With Zamperini (newcomer Jack O’Connell) and crewmates Russell Allen “Phil” Phillips (Domhnall Gleeson) and Francis “Mac” McNamara (Finn Wittrock) braced for impact inside the mocked-up bomber, the “Unbroken” effects team rocked the plane violently, filling its fuselage with an explosion of seawater. After checking to make sure all of the cast members were uninjured, the cast and crew applauded loudly, Jolie accepted congratulations and an assistant director called for a lunch break. As everyone filed out, one straggler hung back, beaming. It was producer Matthew Baer, finally witnessing his dream materializing.

Baer knew for years that he had been the butt of Hollywood jokes.

Matthew Baer’s on the line again. I wonder if it’s about “Unbroken”?

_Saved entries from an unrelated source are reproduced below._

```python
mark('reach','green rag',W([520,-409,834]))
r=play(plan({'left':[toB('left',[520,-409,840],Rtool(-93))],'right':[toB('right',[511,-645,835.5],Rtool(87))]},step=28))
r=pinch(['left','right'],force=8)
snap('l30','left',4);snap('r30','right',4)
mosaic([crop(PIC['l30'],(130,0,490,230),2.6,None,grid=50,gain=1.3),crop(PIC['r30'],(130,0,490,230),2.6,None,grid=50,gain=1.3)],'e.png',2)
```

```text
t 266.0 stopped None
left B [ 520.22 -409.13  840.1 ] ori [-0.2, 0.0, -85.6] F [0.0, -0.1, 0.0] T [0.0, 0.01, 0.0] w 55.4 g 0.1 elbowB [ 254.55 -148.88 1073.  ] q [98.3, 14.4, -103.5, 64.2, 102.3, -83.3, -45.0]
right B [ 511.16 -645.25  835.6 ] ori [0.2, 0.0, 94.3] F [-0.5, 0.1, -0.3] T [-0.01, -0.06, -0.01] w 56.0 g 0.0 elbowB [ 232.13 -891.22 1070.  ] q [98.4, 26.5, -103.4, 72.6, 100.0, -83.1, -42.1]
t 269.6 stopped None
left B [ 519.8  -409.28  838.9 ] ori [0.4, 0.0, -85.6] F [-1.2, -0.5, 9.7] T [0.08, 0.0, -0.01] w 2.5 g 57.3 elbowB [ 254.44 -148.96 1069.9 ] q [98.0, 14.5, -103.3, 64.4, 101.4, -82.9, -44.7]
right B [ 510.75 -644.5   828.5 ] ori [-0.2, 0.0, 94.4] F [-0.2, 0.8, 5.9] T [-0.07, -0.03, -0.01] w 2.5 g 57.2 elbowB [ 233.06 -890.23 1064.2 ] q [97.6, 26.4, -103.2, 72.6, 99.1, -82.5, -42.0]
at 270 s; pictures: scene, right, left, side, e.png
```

When are you finally going to give up and do something else?

Is he still talking about Zamperini?

“It was embarrassing,” Baer said. For 11 years, he didn’t make a film, his last producer credit coming with Gwyneth Paltrow’s quickly forgotten 2003 comedy “View From the Top.” His wife, studio executive and producer Amy Baer, was the one cranking out movies. “Every producer has his or her passion project,” said Baer, a quiet and thoughtful 49-year-old father of two. “And they may be laughed at for having it so long.”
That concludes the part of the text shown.